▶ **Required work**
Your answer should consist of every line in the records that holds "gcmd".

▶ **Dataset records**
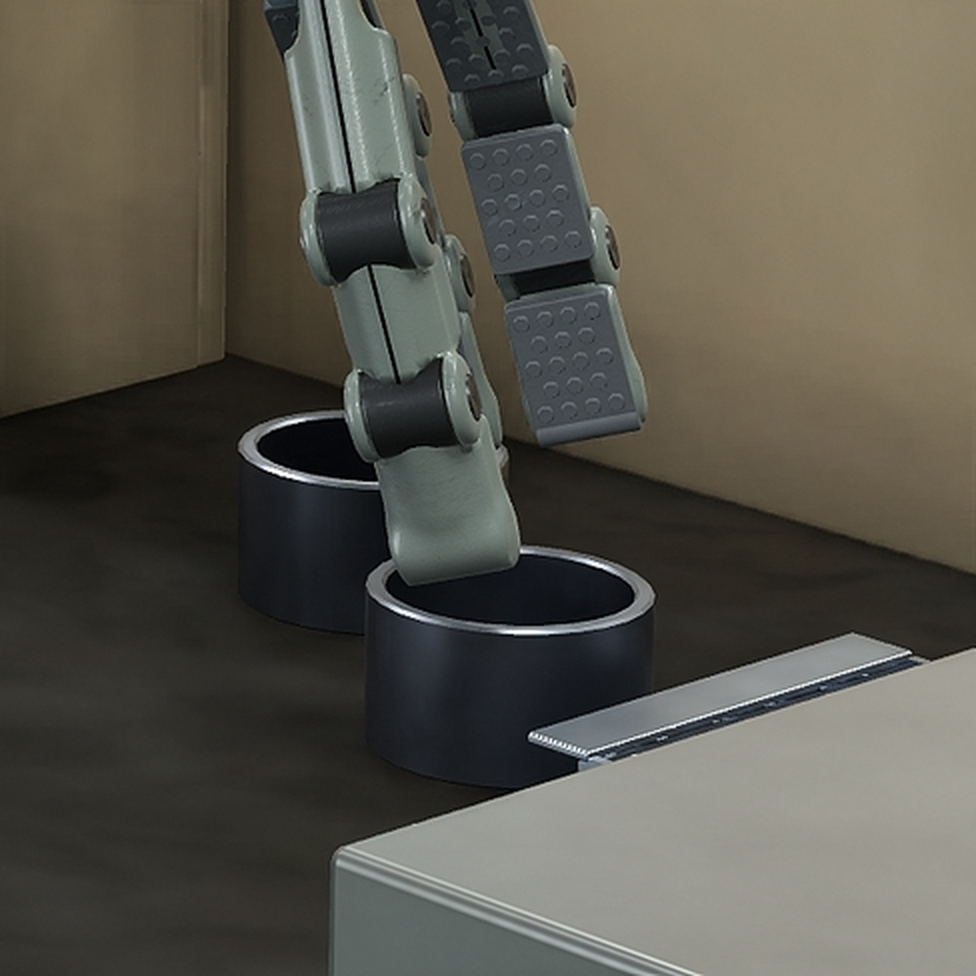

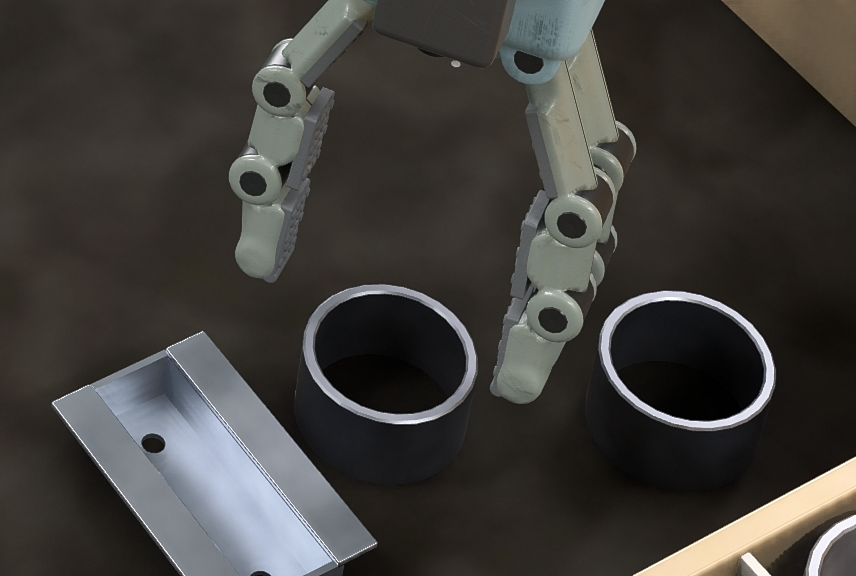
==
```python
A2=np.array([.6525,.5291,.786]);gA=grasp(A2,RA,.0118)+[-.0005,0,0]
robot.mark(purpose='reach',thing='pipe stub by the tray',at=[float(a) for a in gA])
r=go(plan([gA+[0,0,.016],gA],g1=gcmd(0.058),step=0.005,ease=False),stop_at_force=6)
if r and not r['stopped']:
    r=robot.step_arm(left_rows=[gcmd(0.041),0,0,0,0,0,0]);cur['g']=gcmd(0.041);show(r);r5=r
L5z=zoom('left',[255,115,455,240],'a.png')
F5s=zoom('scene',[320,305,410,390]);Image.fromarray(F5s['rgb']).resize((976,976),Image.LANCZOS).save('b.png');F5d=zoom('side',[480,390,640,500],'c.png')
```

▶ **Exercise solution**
r=go(plan([gA+[0,0,.016],gA],g1=gcmd(0.058),step=0.005,ease=False),stop_at_force=6)
    r=robot.step_arm(left_rows=[gcmd(0.041),0,0,0,0,0,0]);cur['g']=gcmd(0.041);show(r);r5=r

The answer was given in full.